Let's call this set of cardinality $3^n$, the superpower set of  S. I was wondering that, if we assume the continuum hypothesis to be true, can we derive the cardinality of the superpower set of Natural numbers? What implication does $2^{{\aleph}_0}={{\aleph}_1}$ have on $3^{{\aleph}_0}=?$. Does $3^{{\aleph}_0}$ equal ${{\aleph}_2}$ or something?
 A: In general, given $\kappa$ an infinite cardinal, we have
$$ 2^\kappa \leq 3^\kappa \leq (2^\kappa)^\kappa = 2^{\kappa\cdot\kappa}=2^\kappa$$
showing that $2^\kappa = 3^\kappa$. Thus, if $2^{\aleph_0} = \aleph_\alpha$, then $3^{\aleph_0} = \aleph_\alpha$.
(Alternate Solution) For another (easier) way of thinking of it, we can define an explicit injection of $3^\kappa$ into $2^\kappa$. For simplicity we will just do the case where $\kappa=\aleph_0$, but there isn't too much difficulty extending to arbitrary $\kappa$ (infinite cardinal). The idea is to think of $2^{\aleph_0}$ as being the set of countably-infinite sequences of $0$'s and $1$'s, $2^\mathbb{N}$. Likewise, $3^{\aleph_0}$ is the set of countably-infinite sequences of $0$'s, $1$'s, and $2$'s, $3^\mathbb{N}$. We can 'encode' a sequence in $3^{\aleph_0}$ by using the encoding 
$$0 \mapsto 00, 1 \mapsto 01, 2 \mapsto 11$$ 
In other words, we define $f: 3^{\mathbb{N}} \to 2^{\mathbb{N}}$ by sending a sequence $(x_n)_{n\in\mathbb{N}} \in 3^\mathbb{N}$ to the sequence $(y_n)_{n\in\mathbb{N}}$ where
$$y_{2n},y_{2n+1} = \begin{cases} 0,0 & \text{if $x_n = 0$} \\ 0,1 & \text{if $x_n=1$} \\ 1,1 & \text{if $x_n=2$} \end{cases}$$
$f$ is an injection, and there is another obvious injection $2^\mathbb{N} \to 3^\mathbb{N}$. Cantor-Schroeder-Bernstein then shows $2^{\aleph_0} = 3^{\aleph_0}$.

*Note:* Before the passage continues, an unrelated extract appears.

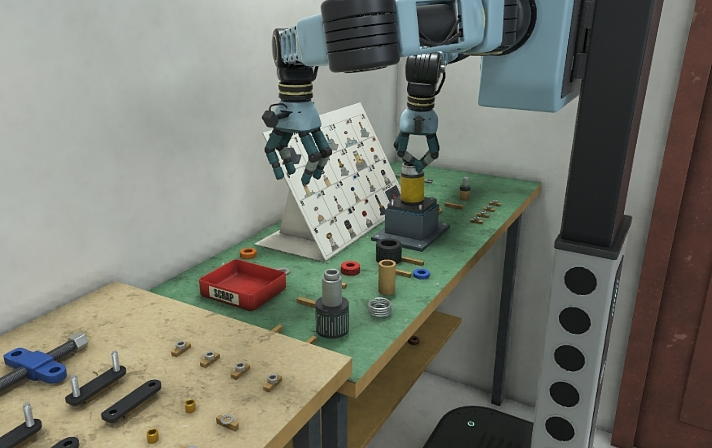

(Alternate Solution 2) For a fun proof, note that when you put the discrete topology $3=\{0,1,2\}$, $3^\mathbb{N}$ (with the product topology) is a compact metrizable topological space. But since compact metrizable spaces are second-countable, the cardinality of $3^\mathbb{N}$ is at most continuum, i.e. $2^{\aleph_0}$.